I am a believer in the "real politik", and yet I am also a believer in conducting our business as a nation according to the actual values we profess -- that means we don't prop up dictators, we don't talk about "The Salvadore Option" in Iraq, we don't torture people, we don't ship Canadian citizens off to Syria to be tortured, then give flak to the Syrians for, you know, being brutal.
It's funny, though -- speaking of values. A certain home run slugger said to congress he didn't want to talk about the past w/r/t his possible use of steroids. Oh the hand wringing. Oh the gnashing of teeth. At the same time, our President has refused to talk about what drugs he may or may not have taken prior to finding Jesus (under his matress I suspect) in 1975. Porter Goss would say before congress a day earlier that "The CIA is not torturing anyone right now" but declined to say whether or not we had tortured anyone in 2004. Why is it moral turpitude of an overpaid dancing monkey on the TV is somehow worthy of more time in the press than our own government?
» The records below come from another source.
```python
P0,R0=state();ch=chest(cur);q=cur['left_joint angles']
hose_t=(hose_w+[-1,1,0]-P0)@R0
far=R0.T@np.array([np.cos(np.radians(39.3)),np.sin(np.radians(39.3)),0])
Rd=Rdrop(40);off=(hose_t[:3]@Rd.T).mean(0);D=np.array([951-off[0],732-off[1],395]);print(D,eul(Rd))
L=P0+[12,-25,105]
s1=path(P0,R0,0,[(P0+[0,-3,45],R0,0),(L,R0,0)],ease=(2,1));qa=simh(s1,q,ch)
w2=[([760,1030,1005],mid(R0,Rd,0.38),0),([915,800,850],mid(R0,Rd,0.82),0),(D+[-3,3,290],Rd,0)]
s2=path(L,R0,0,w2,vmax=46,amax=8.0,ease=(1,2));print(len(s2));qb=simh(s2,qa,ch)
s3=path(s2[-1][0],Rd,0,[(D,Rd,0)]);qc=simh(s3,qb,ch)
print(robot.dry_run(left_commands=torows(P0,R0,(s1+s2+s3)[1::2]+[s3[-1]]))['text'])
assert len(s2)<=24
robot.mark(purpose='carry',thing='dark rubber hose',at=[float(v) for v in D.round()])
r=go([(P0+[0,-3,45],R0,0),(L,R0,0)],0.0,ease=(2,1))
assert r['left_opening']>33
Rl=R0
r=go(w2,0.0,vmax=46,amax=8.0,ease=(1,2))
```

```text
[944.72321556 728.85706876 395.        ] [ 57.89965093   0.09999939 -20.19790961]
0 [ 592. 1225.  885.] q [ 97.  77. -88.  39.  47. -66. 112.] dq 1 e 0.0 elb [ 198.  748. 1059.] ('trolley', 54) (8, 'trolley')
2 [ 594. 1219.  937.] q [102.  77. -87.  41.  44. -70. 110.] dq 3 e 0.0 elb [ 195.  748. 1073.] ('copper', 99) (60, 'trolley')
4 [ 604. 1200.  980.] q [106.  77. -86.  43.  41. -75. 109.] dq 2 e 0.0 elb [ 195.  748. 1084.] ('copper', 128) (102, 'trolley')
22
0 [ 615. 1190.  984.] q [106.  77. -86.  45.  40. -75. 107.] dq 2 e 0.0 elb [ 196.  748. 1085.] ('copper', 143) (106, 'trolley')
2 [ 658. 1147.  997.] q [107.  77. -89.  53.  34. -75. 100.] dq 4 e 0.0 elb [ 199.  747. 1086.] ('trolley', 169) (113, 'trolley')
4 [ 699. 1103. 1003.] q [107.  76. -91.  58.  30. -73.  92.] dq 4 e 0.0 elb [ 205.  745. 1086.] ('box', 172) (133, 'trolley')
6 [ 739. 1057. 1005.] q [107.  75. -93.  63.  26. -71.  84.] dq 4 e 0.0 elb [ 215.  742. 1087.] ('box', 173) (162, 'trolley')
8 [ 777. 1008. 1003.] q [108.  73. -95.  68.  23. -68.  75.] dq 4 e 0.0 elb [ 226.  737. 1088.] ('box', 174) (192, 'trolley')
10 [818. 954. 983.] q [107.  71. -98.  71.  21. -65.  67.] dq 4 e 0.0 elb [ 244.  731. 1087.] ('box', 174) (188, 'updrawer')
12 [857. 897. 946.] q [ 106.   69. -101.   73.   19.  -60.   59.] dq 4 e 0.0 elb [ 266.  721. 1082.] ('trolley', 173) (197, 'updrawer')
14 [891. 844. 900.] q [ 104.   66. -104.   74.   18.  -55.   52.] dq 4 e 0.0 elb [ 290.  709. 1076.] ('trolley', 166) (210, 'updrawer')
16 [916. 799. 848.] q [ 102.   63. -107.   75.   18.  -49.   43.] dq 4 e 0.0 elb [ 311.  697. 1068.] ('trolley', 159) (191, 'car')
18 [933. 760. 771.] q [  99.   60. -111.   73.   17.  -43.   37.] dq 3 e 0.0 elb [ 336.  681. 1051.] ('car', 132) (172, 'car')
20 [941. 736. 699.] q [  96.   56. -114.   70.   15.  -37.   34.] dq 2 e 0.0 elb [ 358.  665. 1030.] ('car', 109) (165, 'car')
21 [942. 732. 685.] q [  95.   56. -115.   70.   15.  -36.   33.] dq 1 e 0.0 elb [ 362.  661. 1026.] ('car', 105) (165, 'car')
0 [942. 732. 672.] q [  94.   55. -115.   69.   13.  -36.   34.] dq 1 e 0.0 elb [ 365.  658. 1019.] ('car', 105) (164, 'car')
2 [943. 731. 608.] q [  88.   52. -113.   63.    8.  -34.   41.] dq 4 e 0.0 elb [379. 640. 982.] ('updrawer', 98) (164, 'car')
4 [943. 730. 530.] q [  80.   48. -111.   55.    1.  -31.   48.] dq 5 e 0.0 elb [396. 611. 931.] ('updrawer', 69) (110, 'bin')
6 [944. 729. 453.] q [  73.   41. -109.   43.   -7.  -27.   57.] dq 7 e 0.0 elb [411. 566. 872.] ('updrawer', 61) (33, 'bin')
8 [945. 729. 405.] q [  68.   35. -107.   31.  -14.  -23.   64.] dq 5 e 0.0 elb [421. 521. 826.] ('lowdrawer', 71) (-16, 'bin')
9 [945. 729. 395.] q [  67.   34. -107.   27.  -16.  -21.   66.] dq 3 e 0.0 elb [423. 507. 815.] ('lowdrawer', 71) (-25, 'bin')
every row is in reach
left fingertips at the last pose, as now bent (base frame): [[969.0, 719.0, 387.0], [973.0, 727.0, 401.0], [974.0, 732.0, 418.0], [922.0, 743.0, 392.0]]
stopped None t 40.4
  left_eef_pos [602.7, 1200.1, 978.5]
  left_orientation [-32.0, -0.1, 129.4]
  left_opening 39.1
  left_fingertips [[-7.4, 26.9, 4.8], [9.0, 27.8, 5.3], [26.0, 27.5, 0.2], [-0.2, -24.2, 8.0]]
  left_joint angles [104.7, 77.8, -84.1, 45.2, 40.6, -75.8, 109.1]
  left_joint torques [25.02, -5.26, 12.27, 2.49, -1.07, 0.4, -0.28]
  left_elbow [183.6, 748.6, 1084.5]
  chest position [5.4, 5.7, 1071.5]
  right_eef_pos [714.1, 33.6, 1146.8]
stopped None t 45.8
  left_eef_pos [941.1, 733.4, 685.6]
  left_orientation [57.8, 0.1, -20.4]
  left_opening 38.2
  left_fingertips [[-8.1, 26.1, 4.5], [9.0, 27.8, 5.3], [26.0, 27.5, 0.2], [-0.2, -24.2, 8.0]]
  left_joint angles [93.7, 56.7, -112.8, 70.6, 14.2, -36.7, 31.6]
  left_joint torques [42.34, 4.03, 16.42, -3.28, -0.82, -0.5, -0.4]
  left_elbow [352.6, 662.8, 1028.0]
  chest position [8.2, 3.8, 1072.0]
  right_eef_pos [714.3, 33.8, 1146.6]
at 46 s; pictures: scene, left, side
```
Maybe our own government has become one of those "our bastards."








Comments
RE: Our Bastard
Well put, the North Korea - Parkistan thing has always been troubling. Pakistan is the big ally and yet they sold nuke secrets to several nations and in many ways are MORE of a threat than some of the countries the US invades (I say video footage of a demonstration back when the Pakistan - India tensions were high were the Pakistanis paraded a nuke around town and did religious dances and chants and shit, worst case scenario, a religiously/ideologically motivated person(s) with a bomb - REGARDLESS OF WHAT RELIGION?
And they arent the only ones, the Saudis are also a great point. I heard a SAUDI AD ON THE RADIO not too long back, made me sick, something to the affect of we are your great friends and would never harm you, they are ADVERTISING for support? (99x Atlanta.)
All the hypocrisy, AND OUTRIGHT LIES, completly do not help, they destroy any attempt at any consistent policy anywhere.
I could go on and on here about a "war on terrorism" and the entire current geopolitical bullshit situation (do you "win" a war against an ideology? and even if you can do you do that with guns and bombs or with books and cheese sandwiches?) but its all been said here before so I will just stop bludgeoning the corpse of the horse.